Когда наступает тот момент, когда вымысел обретает самостоятельность и уже не подчиняется воле творца, а ведет его за собой?

Он отшвырнул тетрадку, вскочил, зашагал по комнате, как зверь по клетке.

Мысль неслась галопом.

Вымысел – вторичная реальность – обе реальности имеют точки соприкосновения – Москва…

Выходило, что существуют как минимум две Москвы – одна реальная, с зеркальным дурацким «Макдоналдсом» возле Центрального телеграфа, мрачной громадой гостиницы «Москва» и безликими зданиями утилитарной эпохи, другая же – Москва Пушкина и Булгакова, ночной город, созданный из собственных отражений в книгах, легендах и просто умах. Это та Москва, о которой пишет Топоров, сравнивая «московский текст» с «петербургским» в русской литературе. В этой Иллюзор-Москве имеется и дом номер 302-бис на Садовой, и давным-давно переделанное под «Макдоналдс» кафе «Лира», и дом Фамусова, и множество всякого другого – реально бывшего и не-бывшего, но существующего.

Значит, многомерность, которую он временами видит, – не бред? Не его выдумка? Это существует на самом деле? И по ней, наверное, даже можно ходить?

Да, конечно! Они же бежали с Викой именно по такой Москве!

Но почему раньше такого не бывало? Что это было? Случайность?

Или… кто-то пропустил их? Раскрыл границы?
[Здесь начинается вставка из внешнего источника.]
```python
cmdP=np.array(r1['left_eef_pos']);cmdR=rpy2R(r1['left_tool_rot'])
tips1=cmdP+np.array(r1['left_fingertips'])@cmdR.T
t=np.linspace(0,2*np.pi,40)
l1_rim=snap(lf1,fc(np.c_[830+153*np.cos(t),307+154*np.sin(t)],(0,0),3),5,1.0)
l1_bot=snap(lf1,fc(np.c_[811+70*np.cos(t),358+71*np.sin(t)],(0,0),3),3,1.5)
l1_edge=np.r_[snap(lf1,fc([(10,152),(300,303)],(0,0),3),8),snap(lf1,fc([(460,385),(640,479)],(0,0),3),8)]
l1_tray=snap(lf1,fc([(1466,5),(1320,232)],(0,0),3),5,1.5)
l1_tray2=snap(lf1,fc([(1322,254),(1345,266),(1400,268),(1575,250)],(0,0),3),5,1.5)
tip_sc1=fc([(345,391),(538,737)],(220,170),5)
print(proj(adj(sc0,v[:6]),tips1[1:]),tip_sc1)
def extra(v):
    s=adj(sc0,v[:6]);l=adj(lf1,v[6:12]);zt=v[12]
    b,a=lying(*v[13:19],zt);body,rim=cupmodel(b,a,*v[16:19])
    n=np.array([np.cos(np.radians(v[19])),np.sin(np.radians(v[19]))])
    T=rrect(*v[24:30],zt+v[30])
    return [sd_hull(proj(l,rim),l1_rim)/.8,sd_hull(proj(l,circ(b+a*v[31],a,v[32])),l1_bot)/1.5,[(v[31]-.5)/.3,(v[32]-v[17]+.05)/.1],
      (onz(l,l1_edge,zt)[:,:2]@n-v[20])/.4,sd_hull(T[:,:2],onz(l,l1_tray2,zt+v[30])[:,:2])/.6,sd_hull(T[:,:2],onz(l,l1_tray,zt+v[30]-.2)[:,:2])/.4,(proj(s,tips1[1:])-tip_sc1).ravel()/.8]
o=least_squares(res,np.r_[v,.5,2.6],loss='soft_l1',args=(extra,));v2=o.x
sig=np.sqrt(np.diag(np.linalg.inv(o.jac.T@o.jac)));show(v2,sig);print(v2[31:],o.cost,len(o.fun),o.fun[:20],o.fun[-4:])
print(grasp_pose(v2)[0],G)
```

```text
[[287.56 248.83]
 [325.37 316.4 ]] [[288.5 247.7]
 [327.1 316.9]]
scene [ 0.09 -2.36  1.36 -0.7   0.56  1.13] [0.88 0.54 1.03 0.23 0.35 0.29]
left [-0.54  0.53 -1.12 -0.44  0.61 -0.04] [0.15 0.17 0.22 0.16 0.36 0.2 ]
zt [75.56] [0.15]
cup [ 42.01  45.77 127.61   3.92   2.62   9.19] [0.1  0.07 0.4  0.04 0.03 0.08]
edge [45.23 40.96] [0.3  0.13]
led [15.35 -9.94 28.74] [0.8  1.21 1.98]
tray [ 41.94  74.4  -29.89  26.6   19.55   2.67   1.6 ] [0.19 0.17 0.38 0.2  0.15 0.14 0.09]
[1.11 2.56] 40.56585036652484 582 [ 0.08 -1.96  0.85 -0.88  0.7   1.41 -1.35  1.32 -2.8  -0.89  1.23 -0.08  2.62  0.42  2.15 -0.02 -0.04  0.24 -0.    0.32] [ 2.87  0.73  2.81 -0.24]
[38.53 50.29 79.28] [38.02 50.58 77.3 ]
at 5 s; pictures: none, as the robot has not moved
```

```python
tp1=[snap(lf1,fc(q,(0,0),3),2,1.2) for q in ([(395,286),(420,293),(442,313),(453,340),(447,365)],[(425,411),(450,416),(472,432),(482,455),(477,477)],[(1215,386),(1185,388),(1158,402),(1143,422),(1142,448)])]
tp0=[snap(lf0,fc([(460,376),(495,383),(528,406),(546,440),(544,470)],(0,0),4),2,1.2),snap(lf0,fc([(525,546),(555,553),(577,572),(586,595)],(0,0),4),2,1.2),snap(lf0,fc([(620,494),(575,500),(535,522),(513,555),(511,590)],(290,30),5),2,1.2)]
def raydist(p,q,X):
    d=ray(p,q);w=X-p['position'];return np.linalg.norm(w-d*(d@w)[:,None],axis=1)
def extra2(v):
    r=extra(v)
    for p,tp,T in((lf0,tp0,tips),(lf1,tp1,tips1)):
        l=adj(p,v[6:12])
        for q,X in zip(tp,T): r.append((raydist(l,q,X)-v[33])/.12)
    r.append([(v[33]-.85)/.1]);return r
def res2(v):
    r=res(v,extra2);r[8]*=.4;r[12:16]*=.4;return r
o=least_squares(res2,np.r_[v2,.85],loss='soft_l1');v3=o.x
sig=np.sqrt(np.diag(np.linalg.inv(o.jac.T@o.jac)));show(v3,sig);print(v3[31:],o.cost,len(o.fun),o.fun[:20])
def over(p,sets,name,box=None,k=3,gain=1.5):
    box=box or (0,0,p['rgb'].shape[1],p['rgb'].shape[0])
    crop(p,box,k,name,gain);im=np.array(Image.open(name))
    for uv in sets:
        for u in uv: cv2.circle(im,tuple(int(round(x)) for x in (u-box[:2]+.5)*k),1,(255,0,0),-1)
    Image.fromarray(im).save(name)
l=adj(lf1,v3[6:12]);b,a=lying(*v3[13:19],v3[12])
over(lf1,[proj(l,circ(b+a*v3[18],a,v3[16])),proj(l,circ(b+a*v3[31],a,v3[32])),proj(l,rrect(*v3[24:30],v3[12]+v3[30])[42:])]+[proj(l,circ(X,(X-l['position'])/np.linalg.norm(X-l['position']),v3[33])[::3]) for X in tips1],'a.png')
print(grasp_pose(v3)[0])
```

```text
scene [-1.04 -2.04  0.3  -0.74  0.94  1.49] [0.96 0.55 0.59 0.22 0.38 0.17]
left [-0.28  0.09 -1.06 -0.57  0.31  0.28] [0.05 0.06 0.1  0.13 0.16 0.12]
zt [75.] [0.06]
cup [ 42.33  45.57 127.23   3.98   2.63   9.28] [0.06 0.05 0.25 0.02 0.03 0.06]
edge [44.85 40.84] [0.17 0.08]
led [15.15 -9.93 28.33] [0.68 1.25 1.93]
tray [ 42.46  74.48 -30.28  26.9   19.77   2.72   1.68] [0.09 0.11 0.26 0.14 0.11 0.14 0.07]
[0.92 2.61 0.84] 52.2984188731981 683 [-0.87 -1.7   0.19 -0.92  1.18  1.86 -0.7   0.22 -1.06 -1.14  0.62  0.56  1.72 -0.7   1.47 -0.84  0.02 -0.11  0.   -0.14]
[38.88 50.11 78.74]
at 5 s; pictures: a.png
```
Он снова бросился к тетради.

Чтение продвигалось медленно, поскольку Андрей принялся бешено рыться в книгах, пытаясь уловить ассоциации автора. Видно было, что тот писал для себя, полно было сокращенных заметок, отсылок к разным авторам, половины которых он и не знал. Хорошо, что тетя Поля была большой книгочейкой и собрала хорошую библиотеку. Чем больше он читал, тем сильнее проникался идеями автора коричневой тетрадки, писавшего старомодным почерком с ятями и фитами.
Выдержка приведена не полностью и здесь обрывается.